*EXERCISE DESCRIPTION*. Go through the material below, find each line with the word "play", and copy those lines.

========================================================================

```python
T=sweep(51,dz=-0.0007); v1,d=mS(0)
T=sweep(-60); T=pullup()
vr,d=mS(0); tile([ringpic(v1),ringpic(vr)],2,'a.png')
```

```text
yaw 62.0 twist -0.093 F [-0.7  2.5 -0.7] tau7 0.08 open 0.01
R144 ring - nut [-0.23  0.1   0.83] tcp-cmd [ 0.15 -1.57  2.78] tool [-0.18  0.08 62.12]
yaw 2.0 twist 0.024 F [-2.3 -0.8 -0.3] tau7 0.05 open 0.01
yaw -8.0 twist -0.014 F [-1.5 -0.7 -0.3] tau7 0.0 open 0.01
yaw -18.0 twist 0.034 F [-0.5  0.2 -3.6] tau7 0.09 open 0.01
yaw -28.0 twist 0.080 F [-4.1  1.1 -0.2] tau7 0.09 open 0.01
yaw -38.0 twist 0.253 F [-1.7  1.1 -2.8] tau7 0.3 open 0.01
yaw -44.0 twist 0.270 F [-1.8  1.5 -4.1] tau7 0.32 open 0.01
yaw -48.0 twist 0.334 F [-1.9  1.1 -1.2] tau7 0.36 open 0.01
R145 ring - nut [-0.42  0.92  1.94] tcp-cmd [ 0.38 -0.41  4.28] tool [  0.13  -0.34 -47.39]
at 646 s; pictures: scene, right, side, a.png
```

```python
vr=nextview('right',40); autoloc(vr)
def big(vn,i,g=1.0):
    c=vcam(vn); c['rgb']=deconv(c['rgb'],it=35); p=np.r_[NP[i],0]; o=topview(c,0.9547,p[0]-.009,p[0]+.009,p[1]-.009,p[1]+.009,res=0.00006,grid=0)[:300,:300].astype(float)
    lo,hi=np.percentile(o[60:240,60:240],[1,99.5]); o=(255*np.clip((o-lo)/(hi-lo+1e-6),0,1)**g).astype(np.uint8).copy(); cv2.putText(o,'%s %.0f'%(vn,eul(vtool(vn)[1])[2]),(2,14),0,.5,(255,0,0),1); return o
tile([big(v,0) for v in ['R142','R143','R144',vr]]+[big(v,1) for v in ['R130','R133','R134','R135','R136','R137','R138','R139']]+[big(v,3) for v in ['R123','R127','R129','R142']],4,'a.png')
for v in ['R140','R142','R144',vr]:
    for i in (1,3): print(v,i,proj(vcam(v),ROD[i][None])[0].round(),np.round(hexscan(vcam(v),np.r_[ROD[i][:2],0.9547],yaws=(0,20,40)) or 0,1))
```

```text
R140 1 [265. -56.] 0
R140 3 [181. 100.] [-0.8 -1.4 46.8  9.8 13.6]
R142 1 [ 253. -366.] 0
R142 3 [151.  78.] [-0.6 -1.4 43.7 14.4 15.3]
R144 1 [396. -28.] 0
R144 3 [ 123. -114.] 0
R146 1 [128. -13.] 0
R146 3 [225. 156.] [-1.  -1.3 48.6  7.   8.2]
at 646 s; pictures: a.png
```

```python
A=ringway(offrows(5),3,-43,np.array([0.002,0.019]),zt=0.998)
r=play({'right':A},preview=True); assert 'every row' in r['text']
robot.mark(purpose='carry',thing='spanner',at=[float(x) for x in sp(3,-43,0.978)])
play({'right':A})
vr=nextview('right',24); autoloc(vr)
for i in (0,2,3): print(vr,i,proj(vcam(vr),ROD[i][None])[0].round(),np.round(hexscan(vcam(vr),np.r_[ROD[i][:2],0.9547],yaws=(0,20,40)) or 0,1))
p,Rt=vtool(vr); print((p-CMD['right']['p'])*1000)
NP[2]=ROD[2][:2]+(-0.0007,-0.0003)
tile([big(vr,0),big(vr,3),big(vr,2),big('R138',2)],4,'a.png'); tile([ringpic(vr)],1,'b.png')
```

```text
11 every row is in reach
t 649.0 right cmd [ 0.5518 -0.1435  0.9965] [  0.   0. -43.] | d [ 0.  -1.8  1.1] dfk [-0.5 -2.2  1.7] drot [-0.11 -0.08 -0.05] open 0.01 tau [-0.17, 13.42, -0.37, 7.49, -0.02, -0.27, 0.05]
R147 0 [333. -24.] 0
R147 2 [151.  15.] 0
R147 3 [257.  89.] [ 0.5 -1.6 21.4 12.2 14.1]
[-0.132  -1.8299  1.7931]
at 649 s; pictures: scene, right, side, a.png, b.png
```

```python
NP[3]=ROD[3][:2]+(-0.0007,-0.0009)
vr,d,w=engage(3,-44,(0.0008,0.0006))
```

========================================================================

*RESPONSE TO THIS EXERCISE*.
r=play({'right':A},preview=True); assert 'every row' in r['text']
play({'right':A})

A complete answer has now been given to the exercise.